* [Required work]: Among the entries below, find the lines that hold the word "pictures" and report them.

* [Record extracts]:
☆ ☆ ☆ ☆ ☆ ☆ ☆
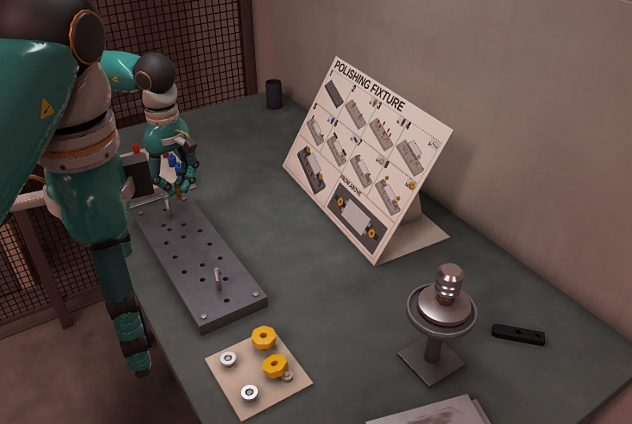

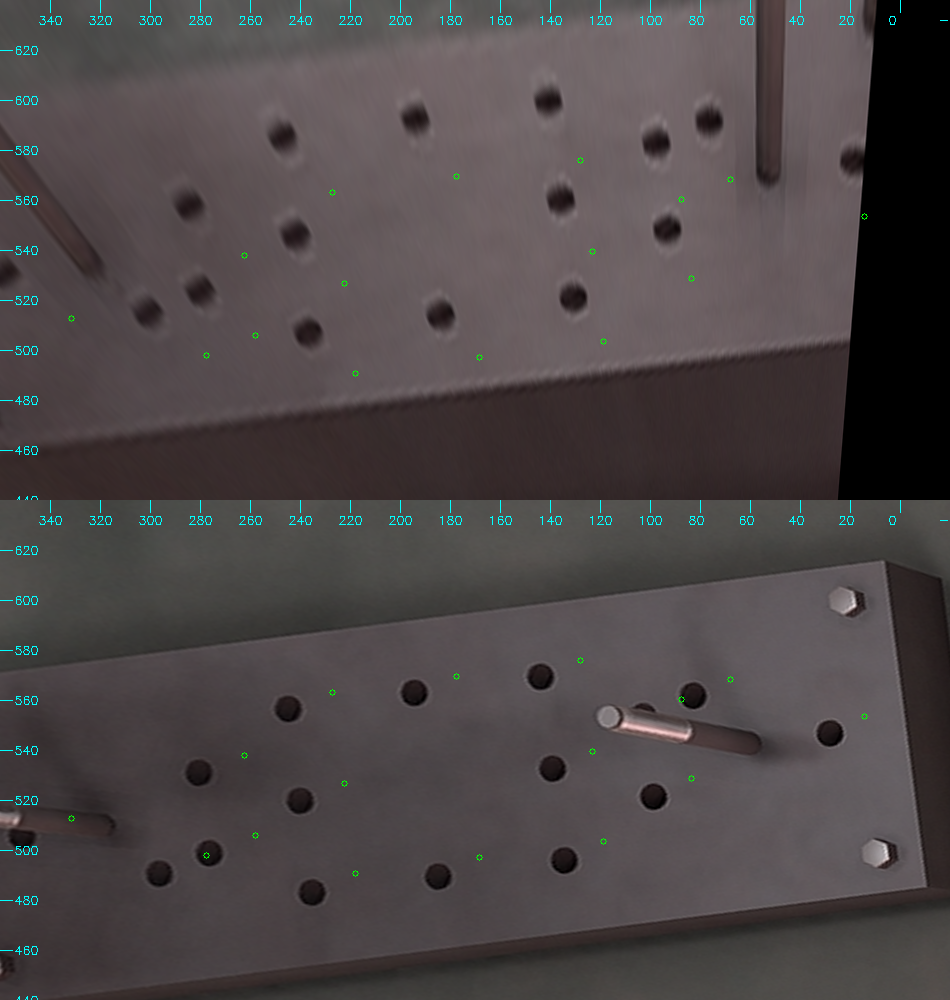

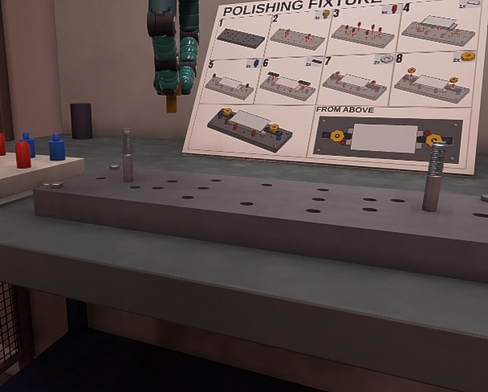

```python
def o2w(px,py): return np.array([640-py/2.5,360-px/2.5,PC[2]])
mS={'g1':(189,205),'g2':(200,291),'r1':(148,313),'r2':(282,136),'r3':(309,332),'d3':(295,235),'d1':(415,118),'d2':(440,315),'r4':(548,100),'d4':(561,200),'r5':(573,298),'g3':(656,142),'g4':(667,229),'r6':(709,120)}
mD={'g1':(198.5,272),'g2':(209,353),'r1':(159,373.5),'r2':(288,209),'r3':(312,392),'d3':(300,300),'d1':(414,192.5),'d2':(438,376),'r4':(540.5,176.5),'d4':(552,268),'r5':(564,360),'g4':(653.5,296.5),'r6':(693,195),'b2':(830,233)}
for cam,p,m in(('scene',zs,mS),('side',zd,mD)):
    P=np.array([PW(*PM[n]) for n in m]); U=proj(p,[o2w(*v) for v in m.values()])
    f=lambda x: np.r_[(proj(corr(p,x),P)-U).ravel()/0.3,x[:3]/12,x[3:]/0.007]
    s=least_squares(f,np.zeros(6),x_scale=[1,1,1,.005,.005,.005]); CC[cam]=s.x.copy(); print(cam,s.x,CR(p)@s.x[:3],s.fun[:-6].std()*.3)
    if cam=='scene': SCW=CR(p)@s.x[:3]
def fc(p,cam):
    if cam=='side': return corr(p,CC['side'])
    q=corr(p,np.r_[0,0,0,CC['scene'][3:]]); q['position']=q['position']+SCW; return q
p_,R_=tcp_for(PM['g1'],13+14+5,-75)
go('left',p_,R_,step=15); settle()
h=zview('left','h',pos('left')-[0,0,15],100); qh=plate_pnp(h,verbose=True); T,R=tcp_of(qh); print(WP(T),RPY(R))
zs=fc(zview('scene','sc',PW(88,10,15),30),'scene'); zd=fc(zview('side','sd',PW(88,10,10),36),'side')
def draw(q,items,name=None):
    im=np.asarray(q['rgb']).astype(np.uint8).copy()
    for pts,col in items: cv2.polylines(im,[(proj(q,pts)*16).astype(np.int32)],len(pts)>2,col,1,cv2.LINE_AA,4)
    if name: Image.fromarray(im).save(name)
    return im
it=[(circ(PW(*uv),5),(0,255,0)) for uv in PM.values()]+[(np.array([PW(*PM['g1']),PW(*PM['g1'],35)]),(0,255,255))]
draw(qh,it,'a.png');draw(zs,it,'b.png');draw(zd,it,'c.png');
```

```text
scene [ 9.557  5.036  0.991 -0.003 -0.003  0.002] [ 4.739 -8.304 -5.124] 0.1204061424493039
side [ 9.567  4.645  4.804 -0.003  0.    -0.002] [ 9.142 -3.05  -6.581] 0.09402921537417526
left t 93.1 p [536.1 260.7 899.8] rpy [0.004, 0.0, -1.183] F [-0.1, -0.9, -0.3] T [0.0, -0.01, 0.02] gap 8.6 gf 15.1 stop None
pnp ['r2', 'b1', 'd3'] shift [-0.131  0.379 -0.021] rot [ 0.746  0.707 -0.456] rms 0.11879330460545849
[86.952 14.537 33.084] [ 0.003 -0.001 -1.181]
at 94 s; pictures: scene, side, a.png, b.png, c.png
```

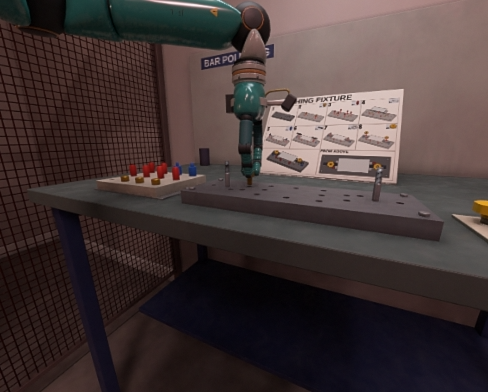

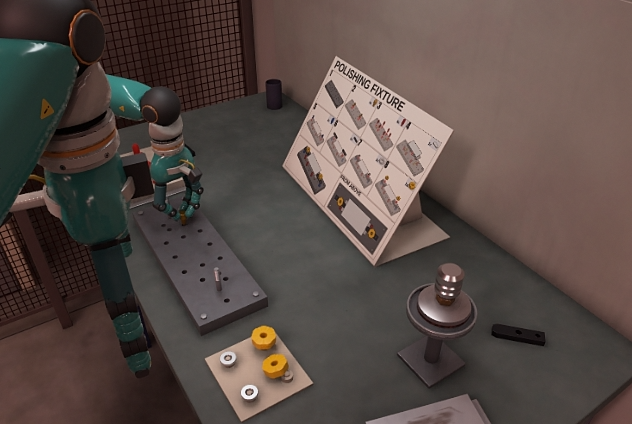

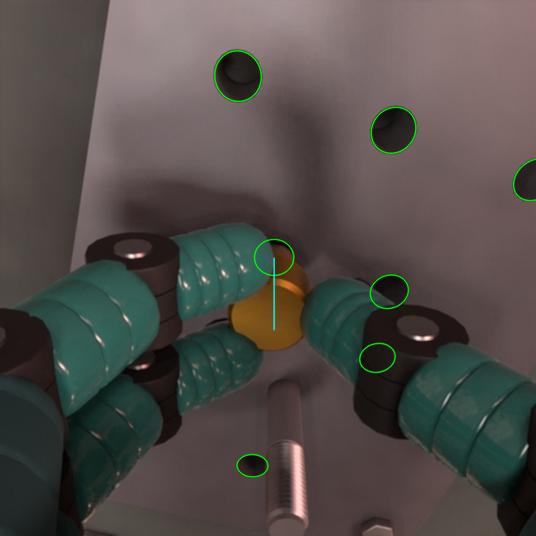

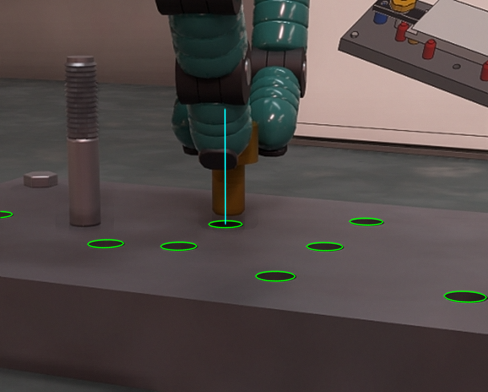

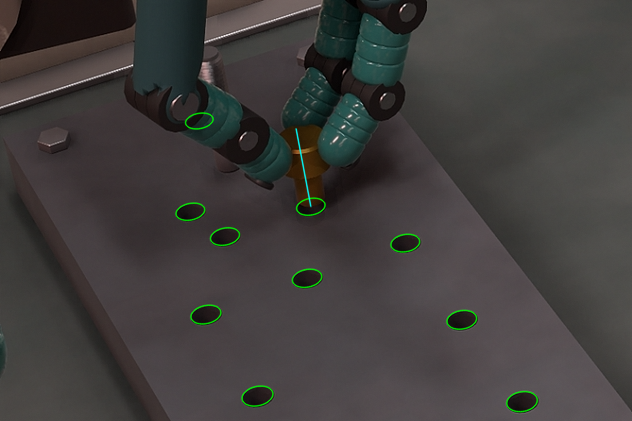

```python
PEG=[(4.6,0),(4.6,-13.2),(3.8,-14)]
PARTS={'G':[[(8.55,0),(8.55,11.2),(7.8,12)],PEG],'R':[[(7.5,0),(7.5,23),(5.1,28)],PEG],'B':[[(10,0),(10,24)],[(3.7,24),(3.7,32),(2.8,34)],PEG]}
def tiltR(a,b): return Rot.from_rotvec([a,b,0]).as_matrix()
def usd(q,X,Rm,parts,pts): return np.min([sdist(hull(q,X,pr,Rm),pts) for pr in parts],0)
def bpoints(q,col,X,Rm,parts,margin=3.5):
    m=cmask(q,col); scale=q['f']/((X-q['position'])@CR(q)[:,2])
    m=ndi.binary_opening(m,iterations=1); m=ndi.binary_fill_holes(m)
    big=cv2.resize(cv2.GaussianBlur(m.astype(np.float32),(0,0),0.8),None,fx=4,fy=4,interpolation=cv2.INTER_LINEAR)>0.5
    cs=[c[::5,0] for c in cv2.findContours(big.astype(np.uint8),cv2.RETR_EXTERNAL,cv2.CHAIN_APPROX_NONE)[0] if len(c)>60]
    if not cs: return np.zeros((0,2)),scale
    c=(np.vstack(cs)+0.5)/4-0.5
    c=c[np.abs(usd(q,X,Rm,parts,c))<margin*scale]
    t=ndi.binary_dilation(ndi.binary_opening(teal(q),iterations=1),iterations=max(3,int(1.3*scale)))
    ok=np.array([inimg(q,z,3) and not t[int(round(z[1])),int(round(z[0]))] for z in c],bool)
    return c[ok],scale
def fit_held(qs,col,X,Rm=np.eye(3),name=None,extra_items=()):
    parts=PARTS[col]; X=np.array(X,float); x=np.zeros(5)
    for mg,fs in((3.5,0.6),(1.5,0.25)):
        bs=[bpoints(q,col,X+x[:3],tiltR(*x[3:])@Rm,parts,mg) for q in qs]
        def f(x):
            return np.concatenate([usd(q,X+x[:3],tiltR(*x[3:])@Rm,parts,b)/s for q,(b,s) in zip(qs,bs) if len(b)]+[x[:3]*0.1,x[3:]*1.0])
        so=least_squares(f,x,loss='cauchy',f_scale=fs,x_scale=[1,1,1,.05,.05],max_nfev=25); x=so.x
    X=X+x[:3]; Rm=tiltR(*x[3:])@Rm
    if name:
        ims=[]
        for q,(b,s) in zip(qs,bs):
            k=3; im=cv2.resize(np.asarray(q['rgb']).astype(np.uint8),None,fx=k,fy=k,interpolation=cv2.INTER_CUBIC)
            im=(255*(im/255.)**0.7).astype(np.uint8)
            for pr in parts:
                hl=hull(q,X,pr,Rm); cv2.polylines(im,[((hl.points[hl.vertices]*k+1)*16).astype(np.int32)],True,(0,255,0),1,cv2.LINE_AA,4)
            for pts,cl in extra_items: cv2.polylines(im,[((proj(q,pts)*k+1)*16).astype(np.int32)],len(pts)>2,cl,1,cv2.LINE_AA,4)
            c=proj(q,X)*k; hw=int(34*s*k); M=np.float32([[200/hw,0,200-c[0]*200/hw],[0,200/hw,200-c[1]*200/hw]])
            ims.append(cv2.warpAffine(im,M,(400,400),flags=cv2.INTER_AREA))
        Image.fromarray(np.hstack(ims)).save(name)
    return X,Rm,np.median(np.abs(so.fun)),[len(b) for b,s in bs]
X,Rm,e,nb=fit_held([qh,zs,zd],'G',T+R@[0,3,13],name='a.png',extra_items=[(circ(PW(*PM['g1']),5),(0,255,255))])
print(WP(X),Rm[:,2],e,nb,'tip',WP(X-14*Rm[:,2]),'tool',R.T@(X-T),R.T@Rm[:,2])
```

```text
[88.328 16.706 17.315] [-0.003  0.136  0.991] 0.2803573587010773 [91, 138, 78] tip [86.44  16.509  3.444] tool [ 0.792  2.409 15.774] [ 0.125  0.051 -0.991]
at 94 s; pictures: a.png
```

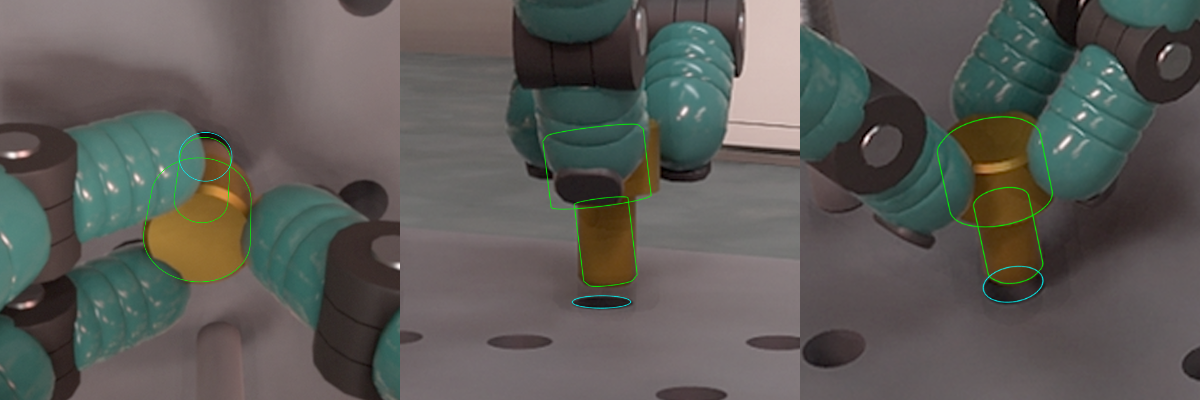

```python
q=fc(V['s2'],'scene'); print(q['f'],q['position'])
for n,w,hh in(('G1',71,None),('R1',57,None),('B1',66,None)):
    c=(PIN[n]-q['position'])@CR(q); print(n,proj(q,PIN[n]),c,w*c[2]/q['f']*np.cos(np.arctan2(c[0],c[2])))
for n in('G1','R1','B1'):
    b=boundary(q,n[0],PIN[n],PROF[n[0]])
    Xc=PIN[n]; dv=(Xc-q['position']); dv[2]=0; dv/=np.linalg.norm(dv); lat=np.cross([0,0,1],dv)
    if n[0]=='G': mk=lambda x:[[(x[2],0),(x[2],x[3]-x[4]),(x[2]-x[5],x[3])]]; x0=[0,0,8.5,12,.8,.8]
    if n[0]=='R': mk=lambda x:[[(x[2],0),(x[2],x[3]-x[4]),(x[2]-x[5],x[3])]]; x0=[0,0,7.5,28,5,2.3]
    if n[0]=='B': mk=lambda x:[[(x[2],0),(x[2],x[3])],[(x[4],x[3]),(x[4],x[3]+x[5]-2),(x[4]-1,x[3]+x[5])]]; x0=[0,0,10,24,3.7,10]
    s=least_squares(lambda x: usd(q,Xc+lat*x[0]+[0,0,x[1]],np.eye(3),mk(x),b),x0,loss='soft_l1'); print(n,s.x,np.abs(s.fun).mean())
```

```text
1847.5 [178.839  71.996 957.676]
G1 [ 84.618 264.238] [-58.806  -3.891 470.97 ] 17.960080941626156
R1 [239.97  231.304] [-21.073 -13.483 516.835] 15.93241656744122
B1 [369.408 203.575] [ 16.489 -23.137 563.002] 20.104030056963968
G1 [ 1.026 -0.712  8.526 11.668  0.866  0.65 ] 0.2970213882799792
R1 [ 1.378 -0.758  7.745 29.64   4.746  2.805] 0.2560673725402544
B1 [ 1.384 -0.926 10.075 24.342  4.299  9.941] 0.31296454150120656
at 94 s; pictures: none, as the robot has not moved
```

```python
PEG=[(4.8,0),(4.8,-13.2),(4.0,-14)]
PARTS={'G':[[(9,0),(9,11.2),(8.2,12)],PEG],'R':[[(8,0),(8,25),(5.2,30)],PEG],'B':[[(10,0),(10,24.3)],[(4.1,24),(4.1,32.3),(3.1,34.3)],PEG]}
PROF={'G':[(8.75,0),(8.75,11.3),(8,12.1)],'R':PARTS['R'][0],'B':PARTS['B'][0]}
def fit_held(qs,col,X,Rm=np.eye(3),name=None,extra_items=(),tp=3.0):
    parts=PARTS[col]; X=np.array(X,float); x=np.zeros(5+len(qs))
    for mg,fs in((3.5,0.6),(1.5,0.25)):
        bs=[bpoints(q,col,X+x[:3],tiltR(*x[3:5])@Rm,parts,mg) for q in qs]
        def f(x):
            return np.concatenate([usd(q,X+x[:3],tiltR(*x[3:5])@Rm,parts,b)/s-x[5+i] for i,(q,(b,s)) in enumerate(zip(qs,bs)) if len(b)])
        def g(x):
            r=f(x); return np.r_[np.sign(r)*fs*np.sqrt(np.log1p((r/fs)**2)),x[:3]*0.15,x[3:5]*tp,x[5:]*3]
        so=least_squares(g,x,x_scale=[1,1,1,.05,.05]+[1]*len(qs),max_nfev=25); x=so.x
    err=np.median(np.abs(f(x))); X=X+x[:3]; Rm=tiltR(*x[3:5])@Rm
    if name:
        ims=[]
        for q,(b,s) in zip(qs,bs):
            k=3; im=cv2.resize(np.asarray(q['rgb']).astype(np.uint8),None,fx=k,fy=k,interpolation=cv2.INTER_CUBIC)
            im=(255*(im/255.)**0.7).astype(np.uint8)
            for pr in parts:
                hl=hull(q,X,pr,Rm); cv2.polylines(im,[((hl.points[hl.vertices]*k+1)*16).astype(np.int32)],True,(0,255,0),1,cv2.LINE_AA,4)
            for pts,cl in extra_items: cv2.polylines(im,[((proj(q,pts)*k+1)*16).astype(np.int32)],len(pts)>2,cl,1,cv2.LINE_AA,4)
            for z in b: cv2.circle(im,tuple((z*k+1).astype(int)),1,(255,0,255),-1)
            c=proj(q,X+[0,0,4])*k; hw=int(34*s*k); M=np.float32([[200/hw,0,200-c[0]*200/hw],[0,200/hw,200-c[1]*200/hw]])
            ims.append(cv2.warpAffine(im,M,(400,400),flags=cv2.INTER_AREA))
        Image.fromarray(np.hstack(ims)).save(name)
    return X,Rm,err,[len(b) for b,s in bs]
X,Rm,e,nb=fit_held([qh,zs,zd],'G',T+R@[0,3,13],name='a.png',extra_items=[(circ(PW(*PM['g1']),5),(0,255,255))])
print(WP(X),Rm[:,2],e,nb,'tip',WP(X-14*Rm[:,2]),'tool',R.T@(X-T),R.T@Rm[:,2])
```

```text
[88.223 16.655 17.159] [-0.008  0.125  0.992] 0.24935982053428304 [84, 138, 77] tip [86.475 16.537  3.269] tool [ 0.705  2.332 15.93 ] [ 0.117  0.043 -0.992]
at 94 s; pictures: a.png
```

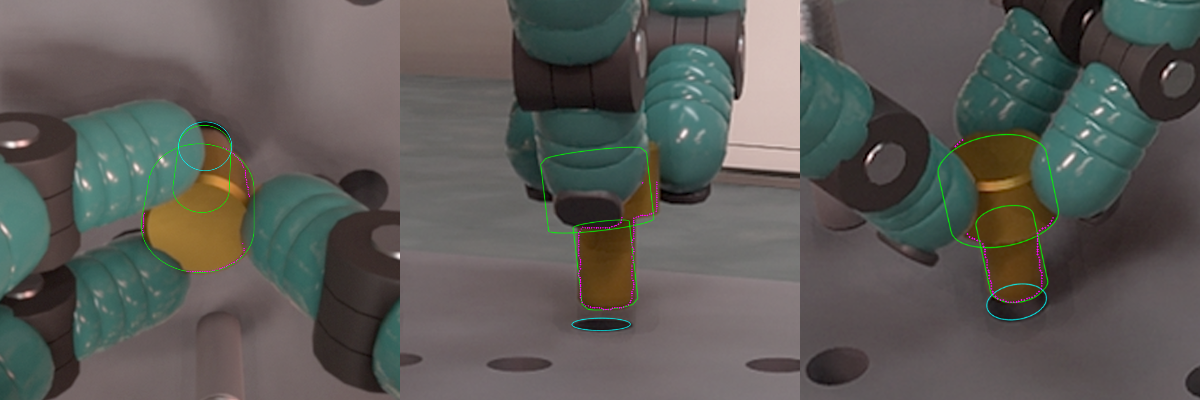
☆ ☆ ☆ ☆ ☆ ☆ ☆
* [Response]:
at 94 s; pictures: scene, side, a.png, b.png, c.png
at 94 s; pictures: a.png
at 94 s; pictures: none, as the robot has not moved
at 94 s; pictures: a.png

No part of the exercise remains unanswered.